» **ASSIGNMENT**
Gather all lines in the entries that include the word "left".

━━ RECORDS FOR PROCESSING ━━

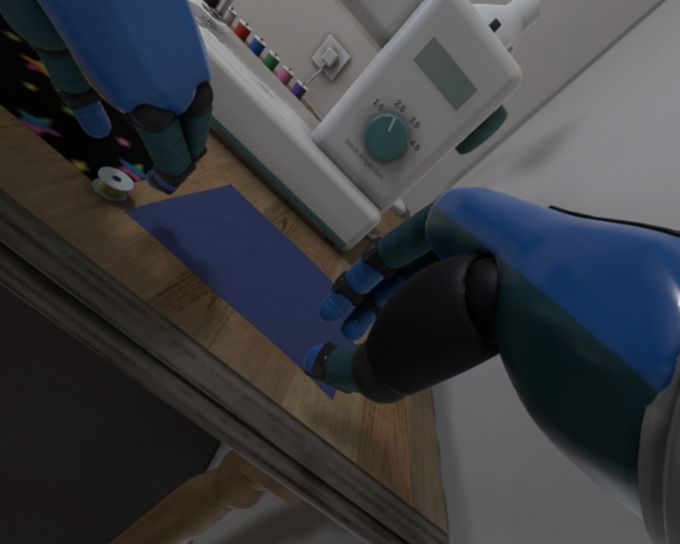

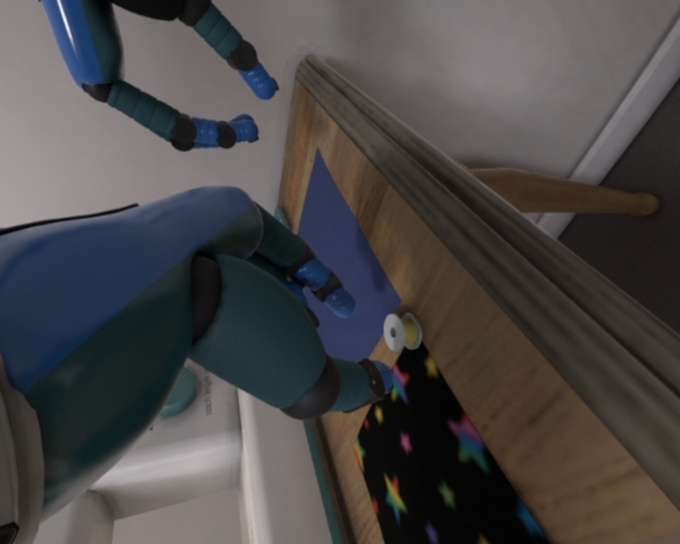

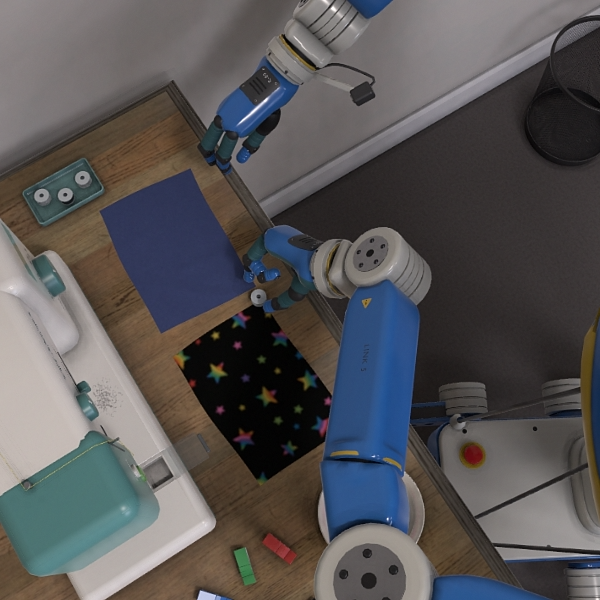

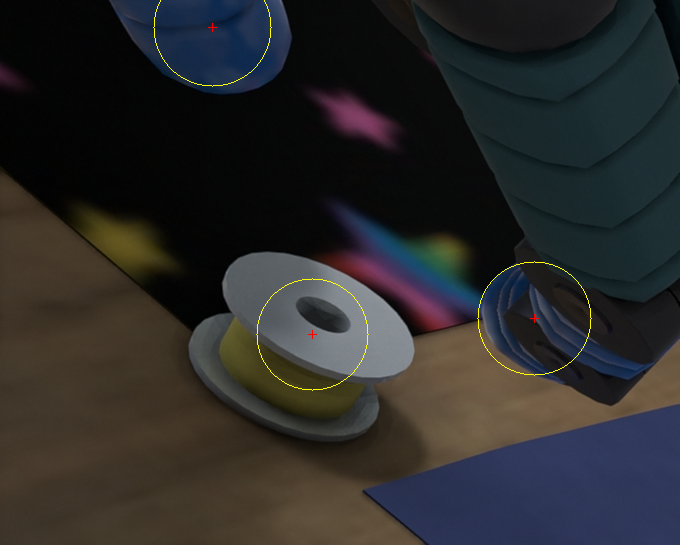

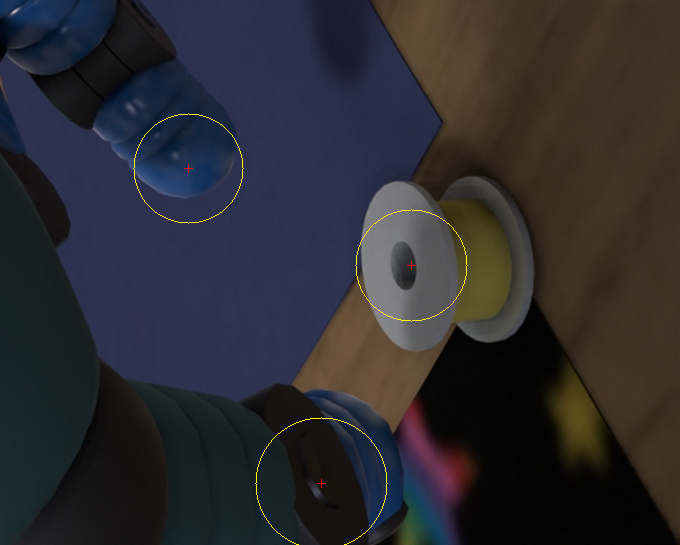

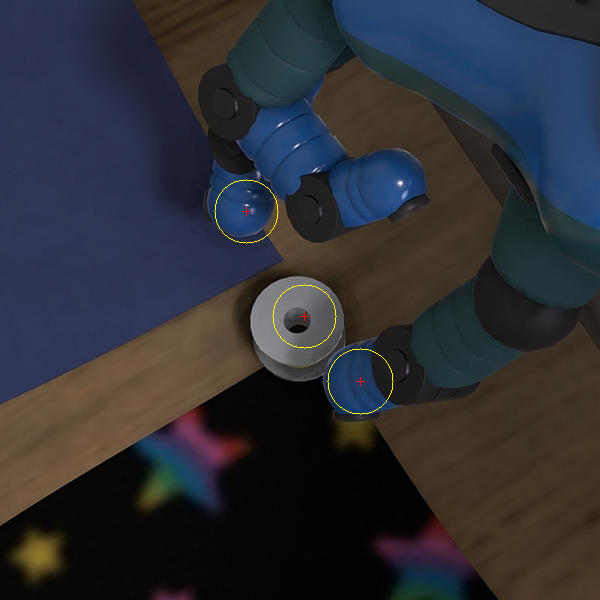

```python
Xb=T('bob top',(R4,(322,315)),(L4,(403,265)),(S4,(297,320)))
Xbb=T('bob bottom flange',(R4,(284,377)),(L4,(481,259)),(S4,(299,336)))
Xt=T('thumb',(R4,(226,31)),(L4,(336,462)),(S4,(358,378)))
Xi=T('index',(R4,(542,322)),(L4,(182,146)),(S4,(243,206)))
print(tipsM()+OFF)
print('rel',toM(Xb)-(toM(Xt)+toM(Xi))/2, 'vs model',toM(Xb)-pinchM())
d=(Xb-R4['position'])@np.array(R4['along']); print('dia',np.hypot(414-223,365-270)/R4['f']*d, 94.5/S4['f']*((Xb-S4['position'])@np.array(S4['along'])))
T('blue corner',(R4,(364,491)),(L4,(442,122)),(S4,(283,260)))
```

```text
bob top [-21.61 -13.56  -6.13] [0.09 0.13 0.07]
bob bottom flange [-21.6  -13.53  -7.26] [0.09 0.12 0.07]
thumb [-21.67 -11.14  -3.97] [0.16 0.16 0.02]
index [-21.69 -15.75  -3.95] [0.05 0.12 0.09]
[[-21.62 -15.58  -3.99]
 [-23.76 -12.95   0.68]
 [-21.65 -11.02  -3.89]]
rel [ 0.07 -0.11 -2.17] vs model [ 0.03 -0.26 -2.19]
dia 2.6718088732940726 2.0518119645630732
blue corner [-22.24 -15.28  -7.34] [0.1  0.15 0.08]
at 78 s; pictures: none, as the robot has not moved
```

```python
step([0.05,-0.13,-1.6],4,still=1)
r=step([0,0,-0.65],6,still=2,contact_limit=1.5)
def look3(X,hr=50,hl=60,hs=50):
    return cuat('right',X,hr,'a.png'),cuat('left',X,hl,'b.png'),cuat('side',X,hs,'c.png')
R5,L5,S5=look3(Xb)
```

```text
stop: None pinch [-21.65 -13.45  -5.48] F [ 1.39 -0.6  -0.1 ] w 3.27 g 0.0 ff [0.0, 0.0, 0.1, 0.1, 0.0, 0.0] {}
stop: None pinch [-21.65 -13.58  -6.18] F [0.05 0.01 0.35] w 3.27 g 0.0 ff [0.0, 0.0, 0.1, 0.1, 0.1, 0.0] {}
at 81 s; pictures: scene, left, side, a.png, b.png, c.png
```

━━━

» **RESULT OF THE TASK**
    return cuat('right',X,hr,'a.png'),cuat('left',X,hl,'b.png'),cuat('side',X,hs,'c.png')
at 81 s; pictures: scene, left, side, a.png, b.png, c.png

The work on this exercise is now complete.